In questo contesto, come imprenditrice di una realtà che opera nel panorama sanitario siciliano, come past president e vicepresidente dell’associazione maggiormente rappresentativa degli erogatori di diritto privato e attuale presidente della sua articolazione regionale, ritengo di primaria importanza promuovere tutte quelle azioni in grado di coniugare qualità dell’assistenza, innovazione tecnologica, ricerca scientifica, opere di miglioramento e ammodernamento dell’edilizia: il tutto a beneficio dei pazienti e dell’economia locale e nazionale.
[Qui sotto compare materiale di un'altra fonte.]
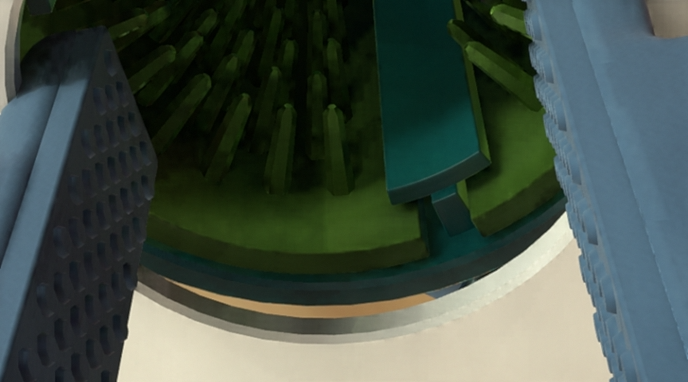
Promuovere modelli organizzativi avanzati, capaci di rispondere con flessibilità ed efficienza alle esigenze di salute della popolazione fa, intrinsecamente, parte della nostra mission imprenditoriale e associativa, intesa come scelta consapevole di una associazione che vuole far conoscere la componente di diritto privato del Servizio sanitario nazionale nella sua totalità: dalla risposta che garantisce ai bisogni di salute della popolazione, alla presa in carico dei problemi della comunità nelle quali opera, alla ricchezza che redistribuisce alla collettività di riferimento. Da qui la politica deve partire per riformare e curare, in modo lungimirante, il sistema: si pensi, ad esempio, a come l’allocazione inefficiente delle risorse, unita a un’errata programmazione della domanda, ha generato tempi d’attesa incompatibili con i principi di equità e appropriatezza clinica. In questo ambito, la componente di diritto privato può – e deve – essere parte della soluzione: è prioritario riflettere sull’estrema variabilità della qualità all’interno delle due componenti del sistema, in ogni Regione e tra Regioni, facendo emergere quelle contraddizioni che devono essere migliorate in un percorso di efficientamento complessivo che tuteli i valori di universalità, solidarietà ed equità ai quali si ispira il nostro Servizio sanitario nazionale.